No quería seguir escuchando. Cada palabra le pesaba como una piedra en el pecho. Pero había pasado tantos años intentando descifrar la verdad, reconstruyendo los fragmentos de su historia, que negarse a oír a su padre —aunque fuera con su versión— habría sido un acto de negación. Estaba agotada, emocionalmente devastada, pero necesitaba saber. Ya no quería más excusas, ni más mentiras. Solo la verdad. Solo eso… para, al fin, poder tomar una decisión que le permitiera estar en paz consigo misma.

— Quiero que me respondas algo —dijo Aisha con voz decidida—. ¿Soy tu hija?

—Por supuesto que lo eres —afirmó Carl con una pasión casi desesperada—. ¿Por qué no lo serías?
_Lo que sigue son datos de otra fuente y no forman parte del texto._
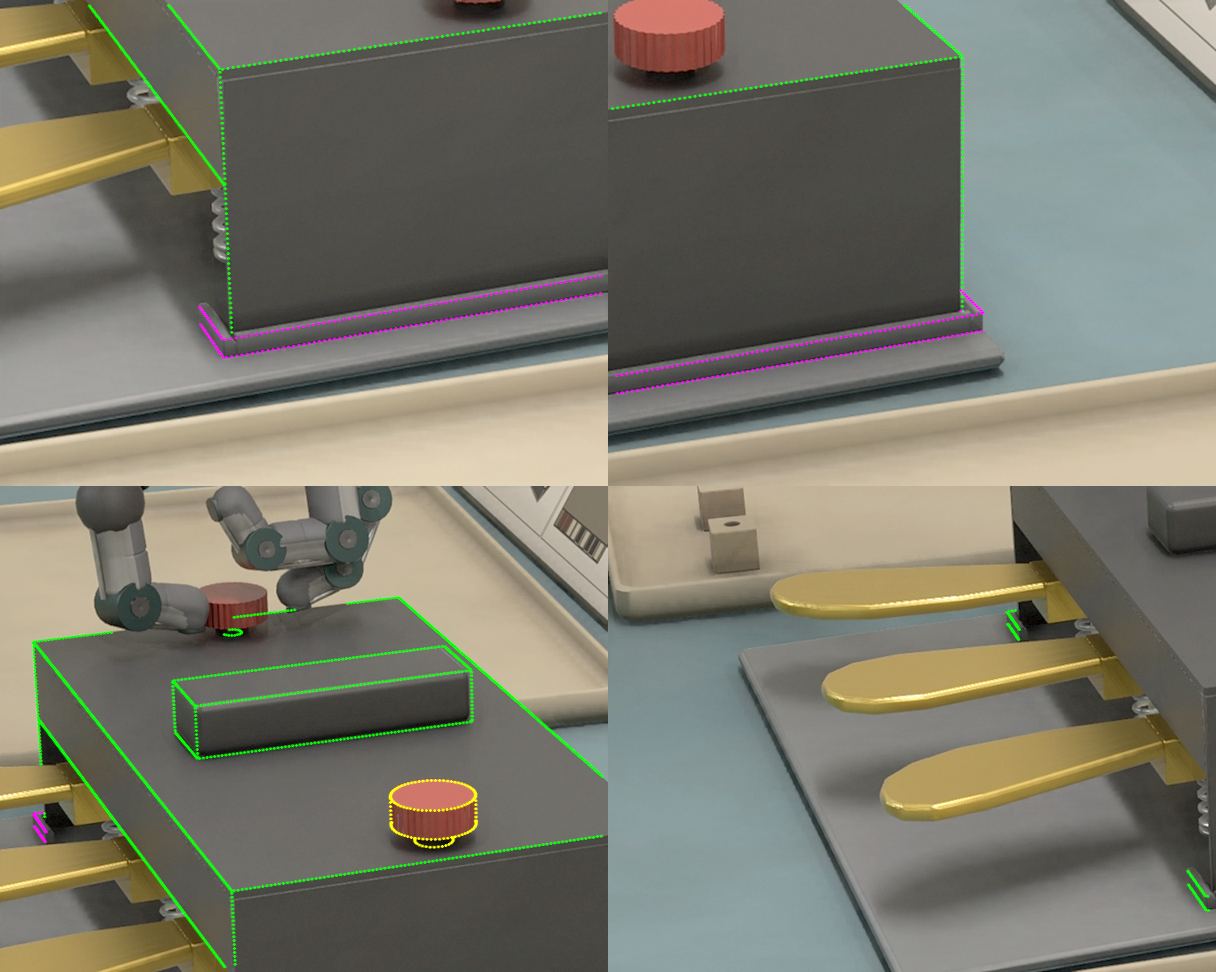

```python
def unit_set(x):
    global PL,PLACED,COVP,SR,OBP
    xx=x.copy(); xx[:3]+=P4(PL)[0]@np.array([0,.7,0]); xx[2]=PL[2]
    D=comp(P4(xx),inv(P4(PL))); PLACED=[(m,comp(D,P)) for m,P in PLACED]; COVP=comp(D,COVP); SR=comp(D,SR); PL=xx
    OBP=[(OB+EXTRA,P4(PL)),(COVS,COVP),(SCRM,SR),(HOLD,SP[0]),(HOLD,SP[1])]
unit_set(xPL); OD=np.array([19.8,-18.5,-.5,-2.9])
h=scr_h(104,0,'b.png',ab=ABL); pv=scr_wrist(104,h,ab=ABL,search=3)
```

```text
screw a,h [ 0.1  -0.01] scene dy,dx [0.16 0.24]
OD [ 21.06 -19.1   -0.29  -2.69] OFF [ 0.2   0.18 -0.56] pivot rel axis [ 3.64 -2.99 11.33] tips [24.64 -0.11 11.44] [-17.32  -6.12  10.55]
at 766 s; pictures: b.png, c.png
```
—Enzo dijo que tal vez soy hija de su hermano Luigi… y también que Lucas creía que yo era hija de Enzo.

Carl apretó los labios. Sus ojos se nublaron un instante antes de responder:

— Enzo es un maldito mentiroso, solo quiso jugar contigo metiendote dudas.

— ¿Por qué haría algo así?

— Porque es un hombre perverso, por eso quiero contártelo todo.— Carl hizo una pausa antes de continuar— fue Lucas Russo quien tuvo la idea de que te casaras con uno de sus nietos.

—¿Por qué?

—Para asegurarse de que yo nunca revelara los sucios secretos de su familia. Para mantenerme atado.

—¿Qué?

—Si crees que lo que ya te conté fue todo, estás equivocada. Como sabes, Alexandra y yo fuimos más que amigos. Enzo nunca lo supo... pero Lucas sí. No había nada que ese hombre no supiera.